She lifted a shoulder indicating that whatever relationship they might have had was now in limbo.

“And you?” Pescoli asked the boy.

“I, uh, I don’t know him. We just came up here to snowshoe, y’know. My cousin owns this place. He, um, he lives in Miami and no one should be here and . . .”

He rambled on, launching into a story about how they were innocently snowshoeing and how they came across the bodies, then took off and, once they were at their SUV, called 9-1-1. They waited for the deputy, who brought them back to this area and, after calling their parents, asked them to stay until the detectives arrived.

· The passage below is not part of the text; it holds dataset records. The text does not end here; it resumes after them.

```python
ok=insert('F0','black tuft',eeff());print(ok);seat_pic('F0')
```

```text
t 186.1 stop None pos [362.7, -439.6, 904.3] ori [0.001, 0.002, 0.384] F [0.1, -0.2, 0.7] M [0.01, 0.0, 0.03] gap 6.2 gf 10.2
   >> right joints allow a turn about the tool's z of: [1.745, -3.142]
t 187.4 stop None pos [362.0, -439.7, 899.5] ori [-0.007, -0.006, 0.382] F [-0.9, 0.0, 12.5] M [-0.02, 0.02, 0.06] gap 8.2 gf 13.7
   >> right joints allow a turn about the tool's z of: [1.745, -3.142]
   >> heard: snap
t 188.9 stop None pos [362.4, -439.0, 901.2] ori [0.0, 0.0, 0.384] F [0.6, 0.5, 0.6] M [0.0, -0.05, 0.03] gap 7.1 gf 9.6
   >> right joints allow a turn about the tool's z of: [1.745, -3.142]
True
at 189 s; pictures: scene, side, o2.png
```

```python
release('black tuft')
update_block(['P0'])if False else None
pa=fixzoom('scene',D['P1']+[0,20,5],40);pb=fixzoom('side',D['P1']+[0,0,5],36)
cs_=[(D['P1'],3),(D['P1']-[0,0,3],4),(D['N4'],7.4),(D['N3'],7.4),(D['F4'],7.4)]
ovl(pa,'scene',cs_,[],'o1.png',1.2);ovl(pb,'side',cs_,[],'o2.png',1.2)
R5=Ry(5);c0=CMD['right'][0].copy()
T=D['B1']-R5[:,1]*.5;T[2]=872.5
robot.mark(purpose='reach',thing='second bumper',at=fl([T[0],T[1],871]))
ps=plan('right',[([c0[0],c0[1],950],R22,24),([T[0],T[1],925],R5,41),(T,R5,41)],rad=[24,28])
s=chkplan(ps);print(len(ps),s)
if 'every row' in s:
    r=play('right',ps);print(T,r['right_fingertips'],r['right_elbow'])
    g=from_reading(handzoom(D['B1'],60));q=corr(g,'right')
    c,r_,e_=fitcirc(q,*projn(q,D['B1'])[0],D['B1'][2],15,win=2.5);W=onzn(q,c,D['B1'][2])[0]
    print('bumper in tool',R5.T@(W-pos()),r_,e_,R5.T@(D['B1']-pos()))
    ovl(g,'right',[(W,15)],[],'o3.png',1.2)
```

“. . . and that’s all I know,” Jeff said, wrapping up his story.

“The truck doesn’t belong to your cousin?”

“No. He’s in Florida.... Well, I don’t know. He could be up here, but those guys, the dead guys? They aren’t him. Thank God.”

“You know them?”

“No!” Jeff nearly shouted, and Becca was vigorously shaking her head.

“Can we go now?” Becca asked, gnawing at her lower lip. “This place is bad. Gives me the creeps.”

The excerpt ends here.